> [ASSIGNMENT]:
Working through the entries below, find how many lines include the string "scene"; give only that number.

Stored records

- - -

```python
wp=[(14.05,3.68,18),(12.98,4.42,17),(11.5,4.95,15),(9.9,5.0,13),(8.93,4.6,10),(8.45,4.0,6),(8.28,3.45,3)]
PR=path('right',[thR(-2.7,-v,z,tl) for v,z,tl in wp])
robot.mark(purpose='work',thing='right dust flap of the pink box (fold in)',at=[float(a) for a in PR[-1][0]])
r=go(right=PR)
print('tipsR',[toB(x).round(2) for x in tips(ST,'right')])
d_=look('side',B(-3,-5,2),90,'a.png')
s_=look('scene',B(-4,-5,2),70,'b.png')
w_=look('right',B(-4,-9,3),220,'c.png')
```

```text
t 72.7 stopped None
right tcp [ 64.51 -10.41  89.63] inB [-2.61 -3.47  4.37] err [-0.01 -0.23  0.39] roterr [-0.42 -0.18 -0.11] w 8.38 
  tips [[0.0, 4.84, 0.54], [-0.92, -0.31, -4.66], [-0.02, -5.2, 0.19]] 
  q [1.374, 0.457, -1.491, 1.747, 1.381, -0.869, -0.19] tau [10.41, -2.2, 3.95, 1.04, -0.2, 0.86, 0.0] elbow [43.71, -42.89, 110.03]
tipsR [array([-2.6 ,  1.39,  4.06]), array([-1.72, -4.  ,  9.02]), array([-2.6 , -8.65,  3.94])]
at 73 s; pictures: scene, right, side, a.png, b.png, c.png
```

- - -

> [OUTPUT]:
2